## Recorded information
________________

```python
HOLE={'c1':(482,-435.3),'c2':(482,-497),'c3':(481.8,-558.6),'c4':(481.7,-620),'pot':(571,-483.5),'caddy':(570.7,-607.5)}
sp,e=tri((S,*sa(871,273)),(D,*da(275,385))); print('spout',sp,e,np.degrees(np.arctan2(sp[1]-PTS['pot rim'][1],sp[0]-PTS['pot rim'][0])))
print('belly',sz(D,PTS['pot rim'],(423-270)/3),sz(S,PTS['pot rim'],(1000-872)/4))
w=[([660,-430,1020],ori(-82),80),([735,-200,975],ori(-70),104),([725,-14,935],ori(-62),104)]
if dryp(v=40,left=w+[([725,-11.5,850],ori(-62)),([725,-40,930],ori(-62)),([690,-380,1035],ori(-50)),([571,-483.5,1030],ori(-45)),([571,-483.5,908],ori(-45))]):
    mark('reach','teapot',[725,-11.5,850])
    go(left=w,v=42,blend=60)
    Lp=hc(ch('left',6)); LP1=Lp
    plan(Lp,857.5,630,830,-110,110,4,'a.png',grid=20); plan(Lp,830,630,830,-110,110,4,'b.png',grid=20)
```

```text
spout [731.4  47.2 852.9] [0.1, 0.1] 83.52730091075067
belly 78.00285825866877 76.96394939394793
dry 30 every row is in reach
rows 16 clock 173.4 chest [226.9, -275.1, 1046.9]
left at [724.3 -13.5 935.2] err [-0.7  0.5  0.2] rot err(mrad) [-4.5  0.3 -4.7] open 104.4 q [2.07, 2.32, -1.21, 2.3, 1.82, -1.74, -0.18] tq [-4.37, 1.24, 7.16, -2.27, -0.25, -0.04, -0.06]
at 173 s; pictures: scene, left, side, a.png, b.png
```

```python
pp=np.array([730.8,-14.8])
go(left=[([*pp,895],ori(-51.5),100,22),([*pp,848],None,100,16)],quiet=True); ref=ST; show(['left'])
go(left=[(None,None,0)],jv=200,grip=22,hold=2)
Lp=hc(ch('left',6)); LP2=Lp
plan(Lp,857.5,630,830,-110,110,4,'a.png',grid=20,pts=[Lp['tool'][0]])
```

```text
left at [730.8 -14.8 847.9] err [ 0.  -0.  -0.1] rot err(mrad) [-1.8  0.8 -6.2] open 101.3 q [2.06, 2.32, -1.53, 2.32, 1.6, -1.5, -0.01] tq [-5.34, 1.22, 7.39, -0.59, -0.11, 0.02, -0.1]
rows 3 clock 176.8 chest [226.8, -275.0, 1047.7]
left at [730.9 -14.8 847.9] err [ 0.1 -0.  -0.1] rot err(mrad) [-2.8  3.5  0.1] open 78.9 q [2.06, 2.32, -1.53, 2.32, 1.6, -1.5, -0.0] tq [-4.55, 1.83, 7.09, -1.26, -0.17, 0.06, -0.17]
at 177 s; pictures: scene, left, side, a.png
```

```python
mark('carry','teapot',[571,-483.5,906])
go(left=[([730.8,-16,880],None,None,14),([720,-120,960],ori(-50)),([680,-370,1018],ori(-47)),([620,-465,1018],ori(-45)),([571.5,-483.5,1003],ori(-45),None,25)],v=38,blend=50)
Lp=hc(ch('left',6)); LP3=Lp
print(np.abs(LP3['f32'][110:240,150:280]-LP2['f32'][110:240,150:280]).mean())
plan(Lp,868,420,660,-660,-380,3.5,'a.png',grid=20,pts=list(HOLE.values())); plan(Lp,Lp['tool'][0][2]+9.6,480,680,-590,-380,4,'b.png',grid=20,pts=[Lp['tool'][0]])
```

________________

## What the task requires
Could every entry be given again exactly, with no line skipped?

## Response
```python
HOLE={'c1':(482,-435.3),'c2':(482,-497),'c3':(481.8,-558.6),'c4':(481.7,-620),'pot':(571,-483.5),'caddy':(570.7,-607.5)}
sp,e=tri((S,*sa(871,273)),(D,*da(275,385))); print('spout',sp,e,np.degrees(np.arctan2(sp[1]-PTS['pot rim'][1],sp[0]-PTS['pot rim'][0])))
print('belly',sz(D,PTS['pot rim'],(423-270)/3),sz(S,PTS['pot rim'],(1000-872)/4))
w=[([660,-430,1020],ori(-82),80),([735,-200,975],ori(-70),104),([725,-14,935],ori(-62),104)]
if dryp(v=40,left=w+[([725,-11.5,850],ori(-62)),([725,-40,930],ori(-62)),([690,-380,1035],ori(-50)),([571,-483.5,1030],ori(-45)),([571,-483.5,908],ori(-45))]):
    mark('reach','teapot',[725,-11.5,850])
    go(left=w,v=42,blend=60)
    Lp=hc(ch('left',6)); LP1=Lp
    plan(Lp,857.5,630,830,-110,110,4,'a.png',grid=20); plan(Lp,830,630,830,-110,110,4,'b.png',grid=20)
```

```text
spout [731.4  47.2 852.9] [0.1, 0.1] 83.52730091075067
belly 78.00285825866877 76.96394939394793
dry 30 every row is in reach
rows 16 clock 173.4 chest [226.9, -275.1, 1046.9]
left at [724.3 -13.5 935.2] err [-0.7  0.5  0.2] rot err(mrad) [-4.5  0.3 -4.7] open 104.4 q [2.07, 2.32, -1.21, 2.3, 1.82, -1.74, -0.18] tq [-4.37, 1.24, 7.16, -2.27, -0.25, -0.04, -0.06]
at 173 s; pictures: scene, left, side, a.png, b.png
```

```python
pp=np.array([730.8,-14.8])
go(left=[([*pp,895],ori(-51.5),100,22),([*pp,848],None,100,16)],quiet=True); ref=ST; show(['left'])
go(left=[(None,None,0)],jv=200,grip=22,hold=2)
Lp=hc(ch('left',6)); LP2=Lp
plan(Lp,857.5,630,830,-110,110,4,'a.png',grid=20,pts=[Lp['tool'][0]])
```

```text
left at [730.8 -14.8 847.9] err [ 0.  -0.  -0.1] rot err(mrad) [-1.8  0.8 -6.2] open 101.3 q [2.06, 2.32, -1.53, 2.32, 1.6, -1.5, -0.01] tq [-5.34, 1.22, 7.39, -0.59, -0.11, 0.02, -0.1]
rows 3 clock 176.8 chest [226.8, -275.0, 1047.7]
left at [730.9 -14.8 847.9] err [ 0.1 -0.  -0.1] rot err(mrad) [-2.8  3.5  0.1] open 78.9 q [2.06, 2.32, -1.53, 2.32, 1.6, -1.5, -0.0] tq [-4.55, 1.83, 7.09, -1.26, -0.17, 0.06, -0.17]
at 177 s; pictures: scene, left, side, a.png
```

```python
mark('carry','teapot',[571,-483.5,906])
go(left=[([730.8,-16,880],None,None,14),([720,-120,960],ori(-50)),([680,-370,1018],ori(-47)),([620,-465,1018],ori(-45)),([571.5,-483.5,1003],ori(-45),None,25)],v=38,blend=50)
Lp=hc(ch('left',6)); LP3=Lp
print(np.abs(LP3['f32'][110:240,150:280]-LP2['f32'][110:240,150:280]).mean())
plan(Lp,868,420,660,-660,-380,3.5,'a.png',grid=20,pts=list(HOLE.values())); plan(Lp,Lp['tool'][0][2]+9.6,480,680,-590,-380,4,'b.png',grid=20,pts=[Lp['tool'][0]])
```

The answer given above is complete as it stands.